My desk was to the right of the door, as you go in, and it was a wood desk – Joe insisted – into the top of which the tridcomp has been built in such a way that it didn’t show at all when not activated. That morning, I’d just pushed the button to activate it, and set my hands on the desktop, ready to type.
My otherwise fairly useless education had left me with impeccable typing and accounting abilities. I looked at Joe, who sat behind his vast, polished wood desk, his chair reclined back, his blue eyes staring at the ceiling as though it contained something amazing and unfathomable. For the record it didn’t. It was just silver glassteel, the only part of the room we hadn’t bothered disguising as more traditional materials.
“What do I bill for?” I asked again.
“The usual,” he said, staring at the ceiling.
“But Joe, we had five different interstellar calls and—”
“The usual,” he said, with finality.
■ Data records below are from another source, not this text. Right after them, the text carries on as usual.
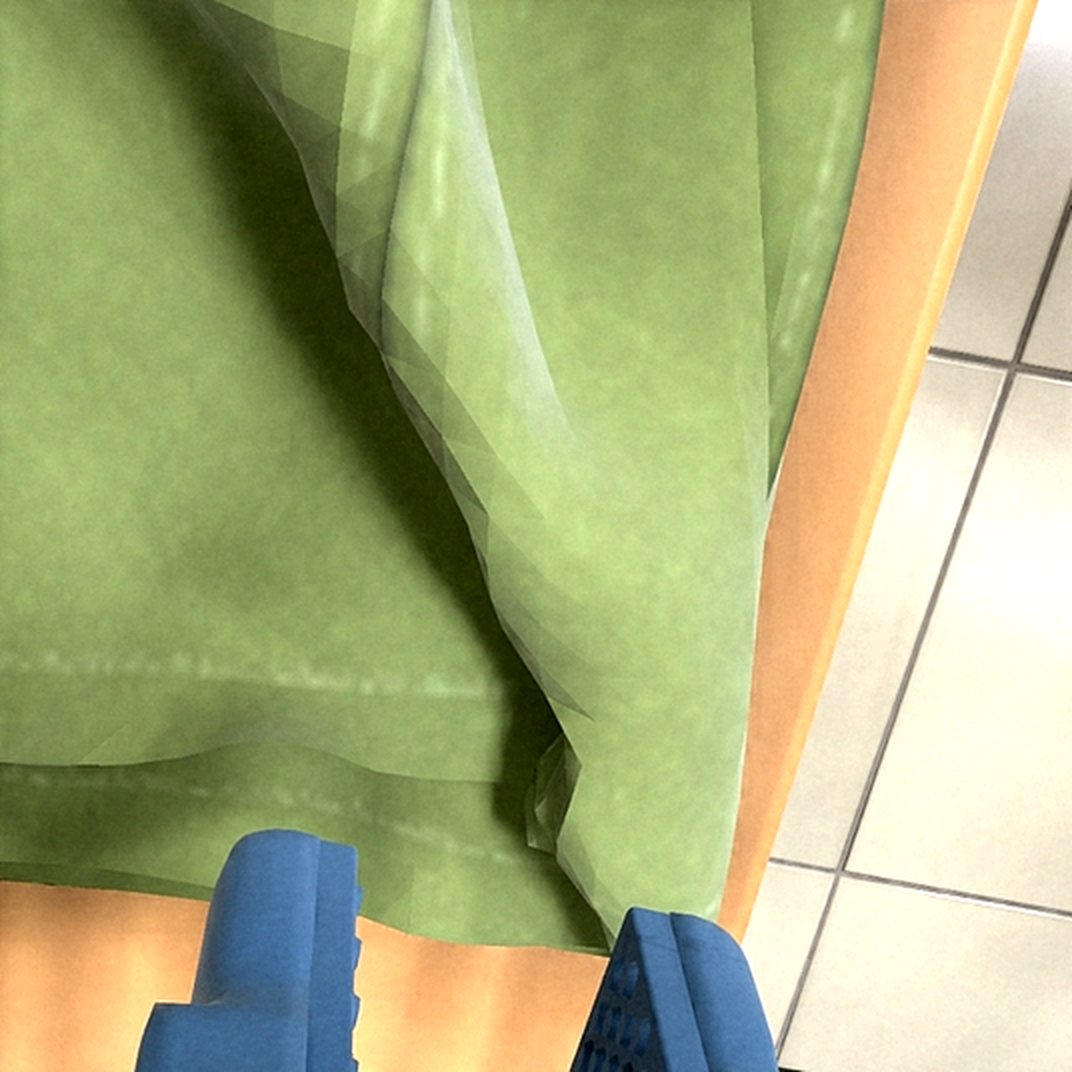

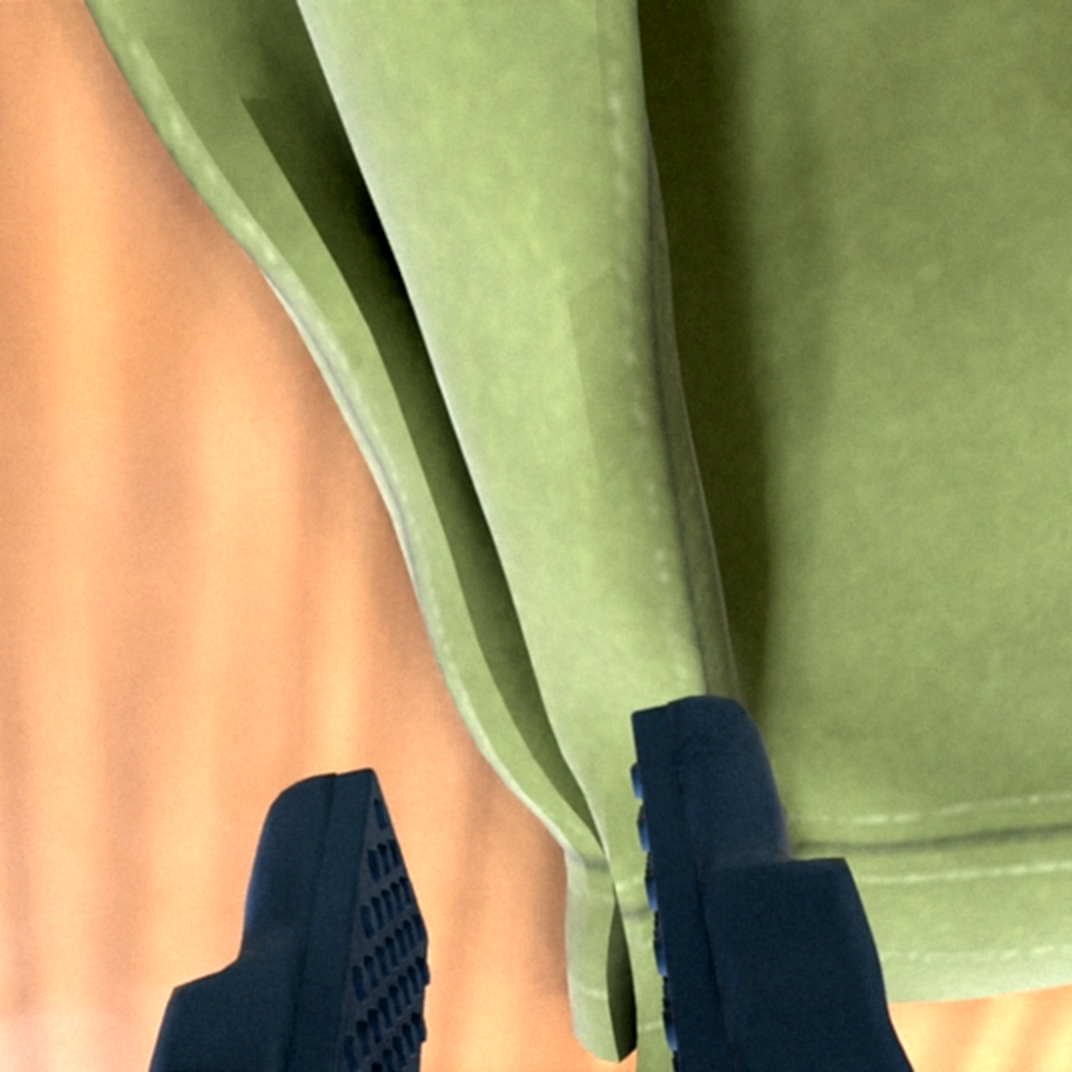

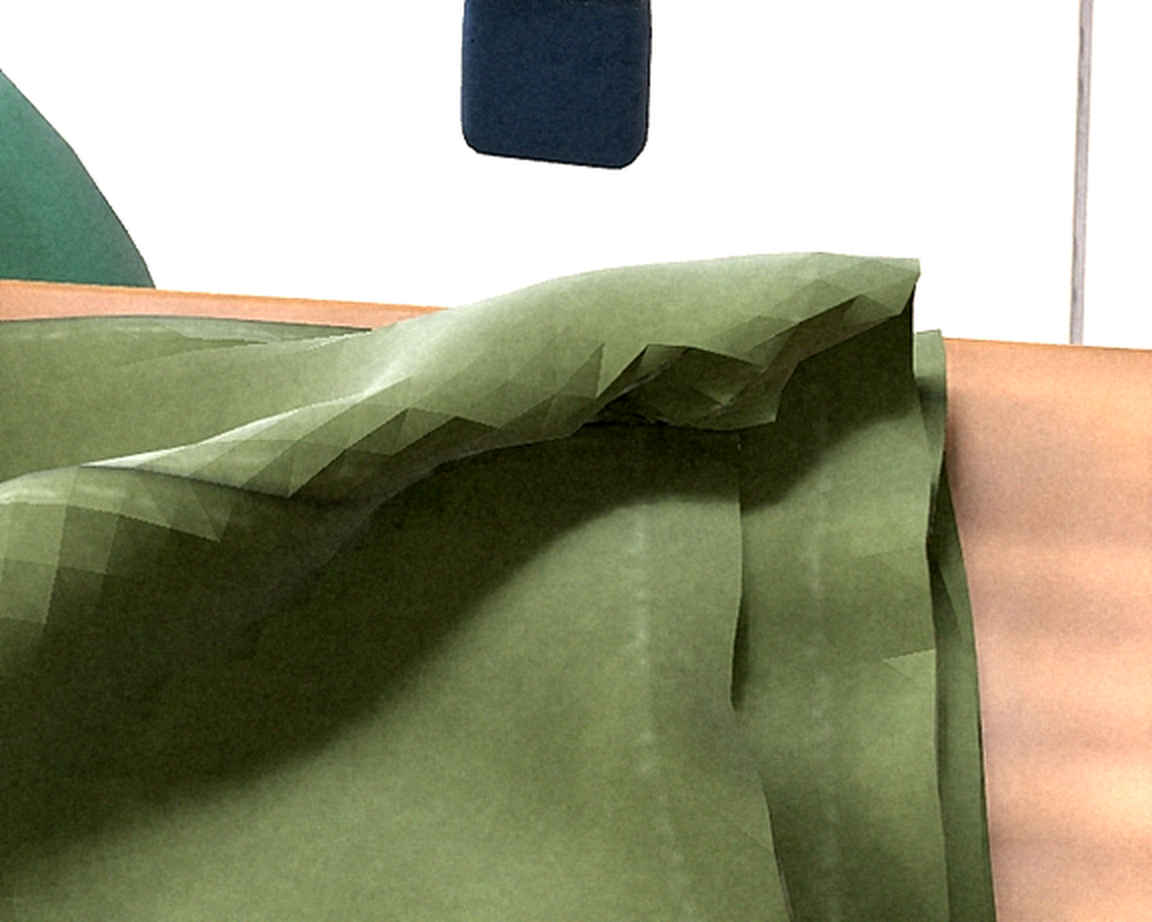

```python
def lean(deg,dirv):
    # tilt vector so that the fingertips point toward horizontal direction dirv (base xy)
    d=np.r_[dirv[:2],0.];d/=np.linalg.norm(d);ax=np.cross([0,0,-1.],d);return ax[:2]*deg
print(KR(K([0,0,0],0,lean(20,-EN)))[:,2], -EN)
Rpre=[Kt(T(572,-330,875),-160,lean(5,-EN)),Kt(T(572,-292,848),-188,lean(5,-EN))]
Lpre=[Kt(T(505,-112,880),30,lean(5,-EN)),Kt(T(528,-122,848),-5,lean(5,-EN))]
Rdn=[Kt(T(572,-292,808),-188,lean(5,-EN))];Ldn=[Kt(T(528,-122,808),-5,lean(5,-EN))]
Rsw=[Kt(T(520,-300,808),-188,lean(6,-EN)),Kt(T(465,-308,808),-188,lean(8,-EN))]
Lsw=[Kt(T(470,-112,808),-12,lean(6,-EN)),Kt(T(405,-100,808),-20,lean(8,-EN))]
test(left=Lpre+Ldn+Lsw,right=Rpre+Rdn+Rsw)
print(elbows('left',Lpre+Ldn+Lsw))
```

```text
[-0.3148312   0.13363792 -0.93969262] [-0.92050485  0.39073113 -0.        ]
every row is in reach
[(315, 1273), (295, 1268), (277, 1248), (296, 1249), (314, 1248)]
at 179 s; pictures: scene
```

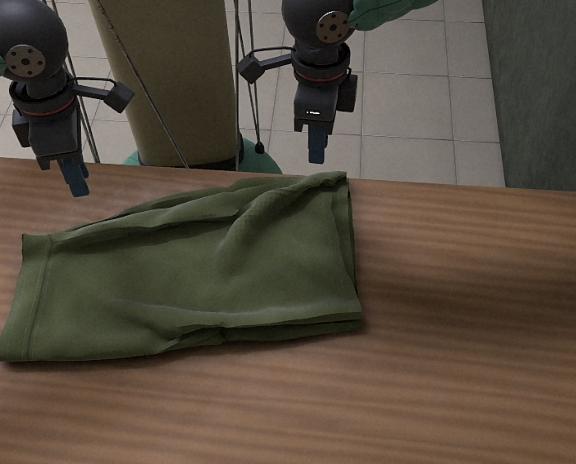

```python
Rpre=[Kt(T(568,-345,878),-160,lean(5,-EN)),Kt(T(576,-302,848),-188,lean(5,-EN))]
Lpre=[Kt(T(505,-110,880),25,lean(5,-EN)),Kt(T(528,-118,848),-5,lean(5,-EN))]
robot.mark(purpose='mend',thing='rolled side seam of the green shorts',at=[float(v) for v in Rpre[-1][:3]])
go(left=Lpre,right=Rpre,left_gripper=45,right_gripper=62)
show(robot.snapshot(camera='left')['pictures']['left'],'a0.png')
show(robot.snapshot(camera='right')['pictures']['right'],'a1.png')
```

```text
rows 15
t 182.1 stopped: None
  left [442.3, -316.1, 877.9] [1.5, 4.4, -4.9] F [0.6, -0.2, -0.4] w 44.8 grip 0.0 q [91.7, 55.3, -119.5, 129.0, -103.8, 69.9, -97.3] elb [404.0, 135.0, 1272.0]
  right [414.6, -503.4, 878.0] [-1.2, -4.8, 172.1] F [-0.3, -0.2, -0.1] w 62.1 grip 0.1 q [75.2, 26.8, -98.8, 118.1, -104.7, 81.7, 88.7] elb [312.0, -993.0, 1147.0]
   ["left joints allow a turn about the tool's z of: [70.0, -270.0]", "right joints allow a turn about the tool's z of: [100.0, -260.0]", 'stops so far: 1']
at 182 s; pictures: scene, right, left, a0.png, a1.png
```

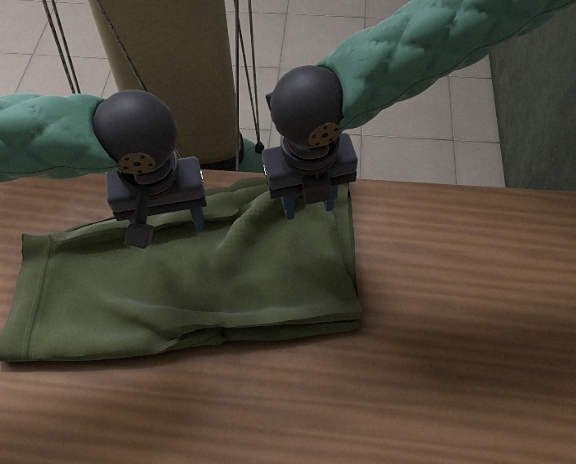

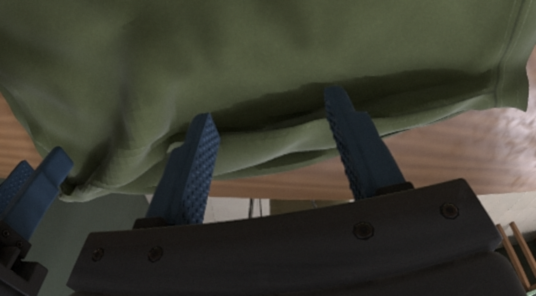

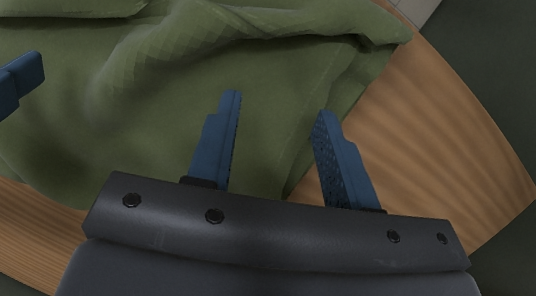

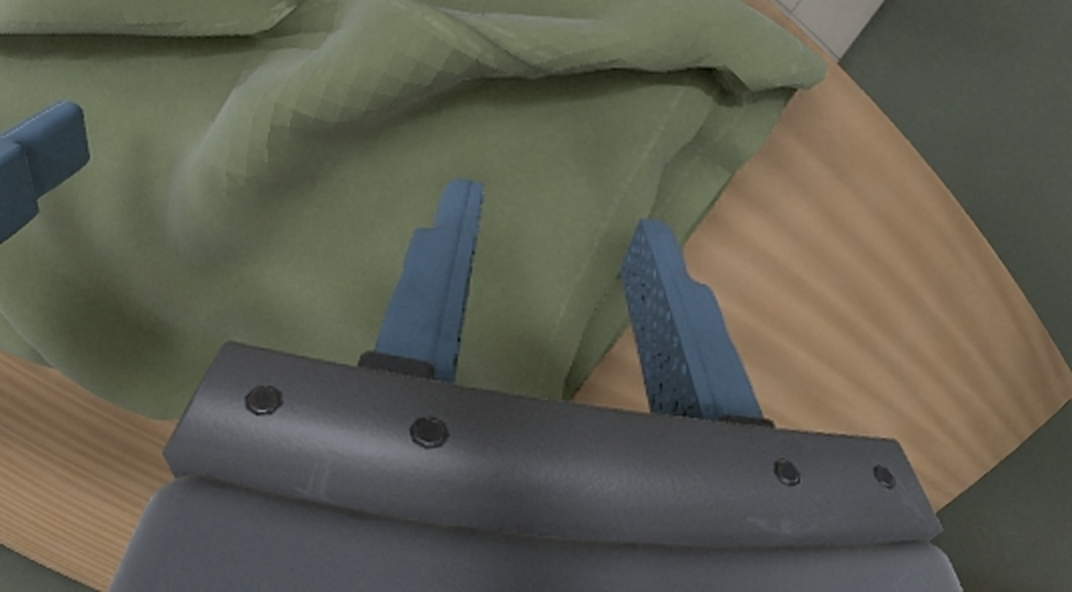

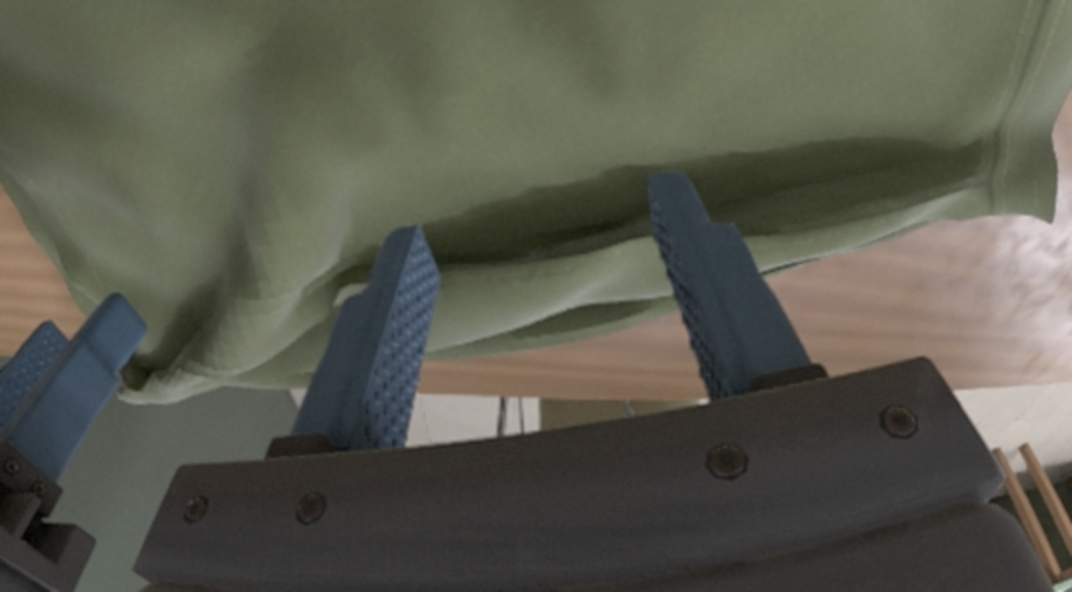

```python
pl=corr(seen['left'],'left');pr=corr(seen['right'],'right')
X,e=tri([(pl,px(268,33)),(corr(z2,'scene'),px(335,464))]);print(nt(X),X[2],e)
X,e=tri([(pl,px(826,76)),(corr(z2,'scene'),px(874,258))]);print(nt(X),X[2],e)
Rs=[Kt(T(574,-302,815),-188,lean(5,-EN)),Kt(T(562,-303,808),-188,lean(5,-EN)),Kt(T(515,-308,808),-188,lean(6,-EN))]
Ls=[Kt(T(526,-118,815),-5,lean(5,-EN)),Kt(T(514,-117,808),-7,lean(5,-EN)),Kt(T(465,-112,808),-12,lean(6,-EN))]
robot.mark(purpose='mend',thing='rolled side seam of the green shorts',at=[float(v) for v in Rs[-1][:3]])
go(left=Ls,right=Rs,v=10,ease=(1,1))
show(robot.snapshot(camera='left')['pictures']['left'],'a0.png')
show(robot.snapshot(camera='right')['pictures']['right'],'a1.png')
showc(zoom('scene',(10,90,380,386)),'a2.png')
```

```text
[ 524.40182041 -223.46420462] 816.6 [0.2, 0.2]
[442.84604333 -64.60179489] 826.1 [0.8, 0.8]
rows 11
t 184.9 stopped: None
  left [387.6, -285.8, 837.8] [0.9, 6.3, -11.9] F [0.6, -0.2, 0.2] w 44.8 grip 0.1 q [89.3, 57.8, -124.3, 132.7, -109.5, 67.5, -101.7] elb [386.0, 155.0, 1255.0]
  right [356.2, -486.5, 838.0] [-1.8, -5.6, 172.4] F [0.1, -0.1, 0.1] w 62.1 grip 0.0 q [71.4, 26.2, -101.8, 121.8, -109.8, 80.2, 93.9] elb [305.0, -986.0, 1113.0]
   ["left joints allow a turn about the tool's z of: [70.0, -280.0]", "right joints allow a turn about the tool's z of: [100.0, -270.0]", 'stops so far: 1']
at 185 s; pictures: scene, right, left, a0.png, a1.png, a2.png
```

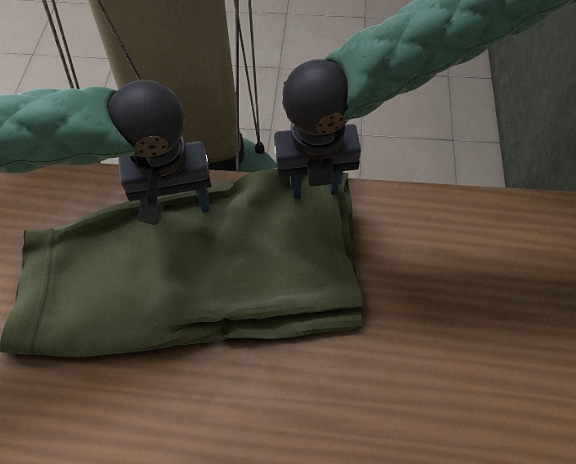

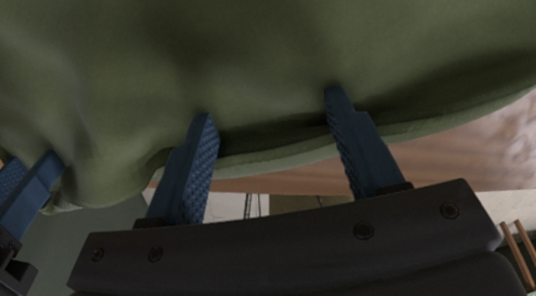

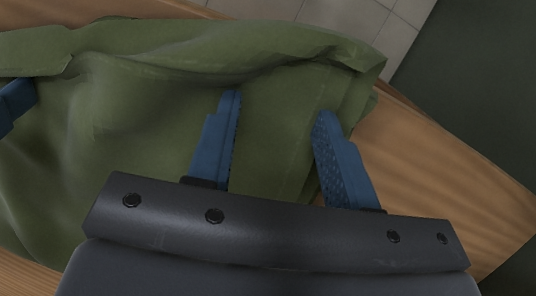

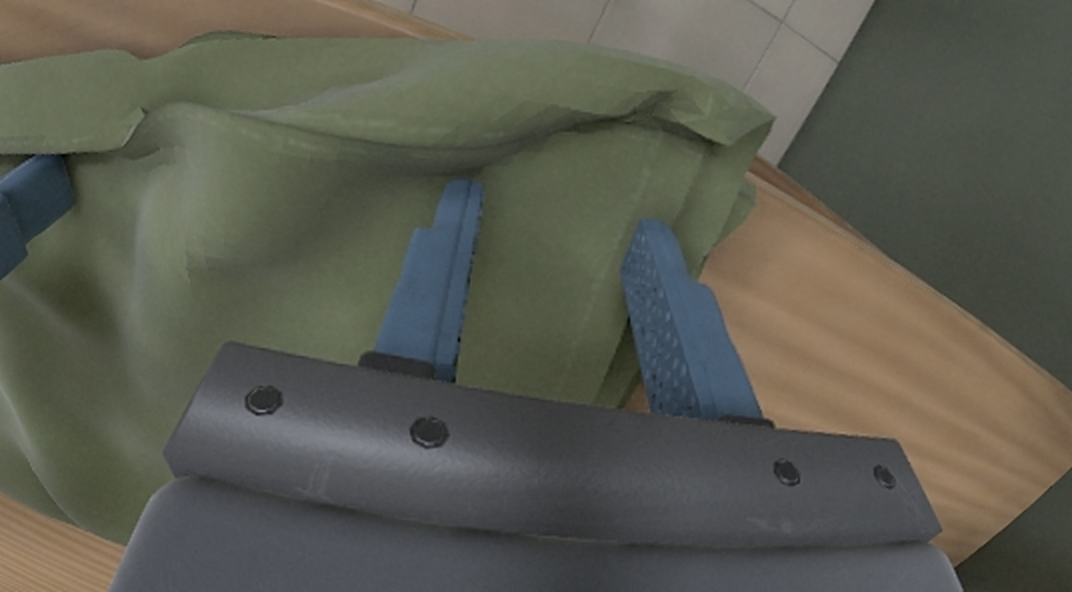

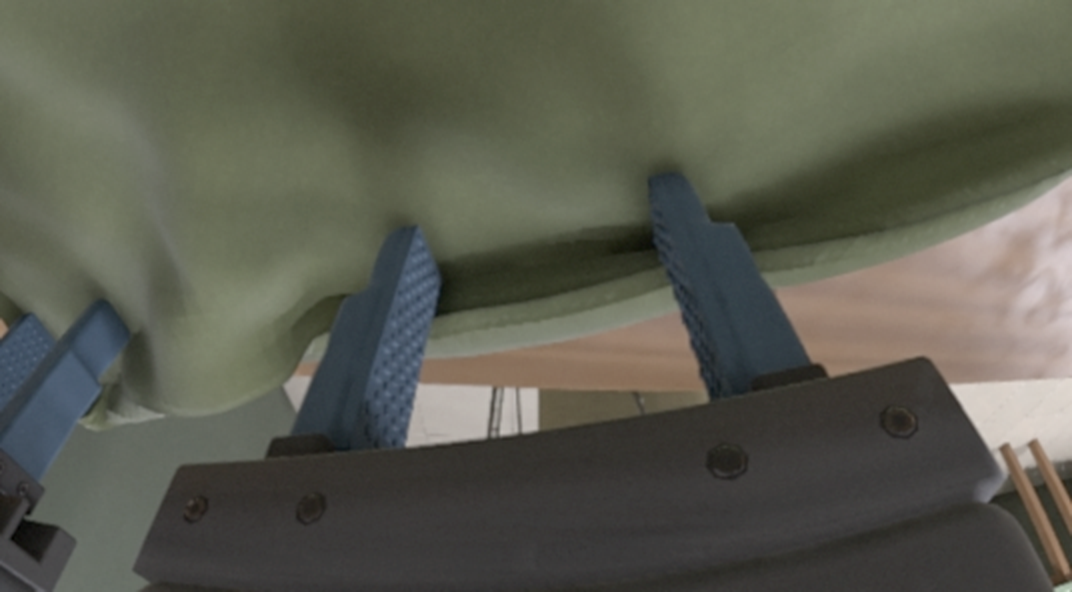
And then, with a deep sigh, as he took his feet off the desk and sat up straight. “I hate it when things end badly for the client.”
I didn’t say anything, because, well… what could you do when your investigations led you to inform your client that she wasn’t precisely legally married and, in fact, that the man she thought she had married didn’t exist, but was a construct flitting from world to world and taking wealthy widows for all he could get?
“Ever think that there has to be a better way to make a living, love?” Joe asked very softly.
And the door chimed, saving him from a sharp reply.
I got up and took a turn left out of the office, to the hall where the controls of the ship squawker were.
I didn’t want to answer Joe, anyway. There was no payload in it. Sure, there were a million other ways to make a living, but either they tied us to some back world, or they required training which neither of us had.
My assets were a face — not ugly — a body — not unattractive — beautiful manners and a mastery of most fashionable dances. Throw in typing and accounting and it didn’t amount to much. As for Joe, he was a trained and licensed investigator. Expensive training and lucrative, but it meant he knew a lot of laws pertaining to private investigation and privacy in various worlds and was licensed to poke his nose in other people’s affairs. Add to that a natural charm of manner and a brilliant mind, and he was good at the PI business. You could say he’d been born to it.
I sympathized with his feeling of being dragged through the underbelly of the galaxy, and his occasional wish to do something else. But this is what we were, and the skills we had. What did he think we could do? Gengineering? Time Geometry?
My voice still frosty over my husband’s blue-sky dreaming, I slapped the squawker on and said, “Joe Aster Investigations. How may we help you?”
There was a hesitation, and I thought I’d frightened some poor spaceport worker come to confirm our date of departure, and then a polite, rich voice that sounded familiar said, “I wish to speak to Mr. Aster. I… I might have a job for him.”
Right. As per protocol, I slapped the trid viewer and a hologram of our caller formed, just inside the door between the hall and the airlock.
And I jumped back. You’d have too. No, there was nothing horrific about the client. He was a jovial-looking middle aged man, maybe on the leeside of eighty, hair going white and of the kind that will fluff out, giving one a halo, grey eyes full of bonhomie and a round reddish face. It was the rubicund countenance that smiled out at viewers throughout the Galaxy from trid broadcasts while explaining some point of culture or history, whenever the News Aggregators needed to trot a learned person onto their cast sets.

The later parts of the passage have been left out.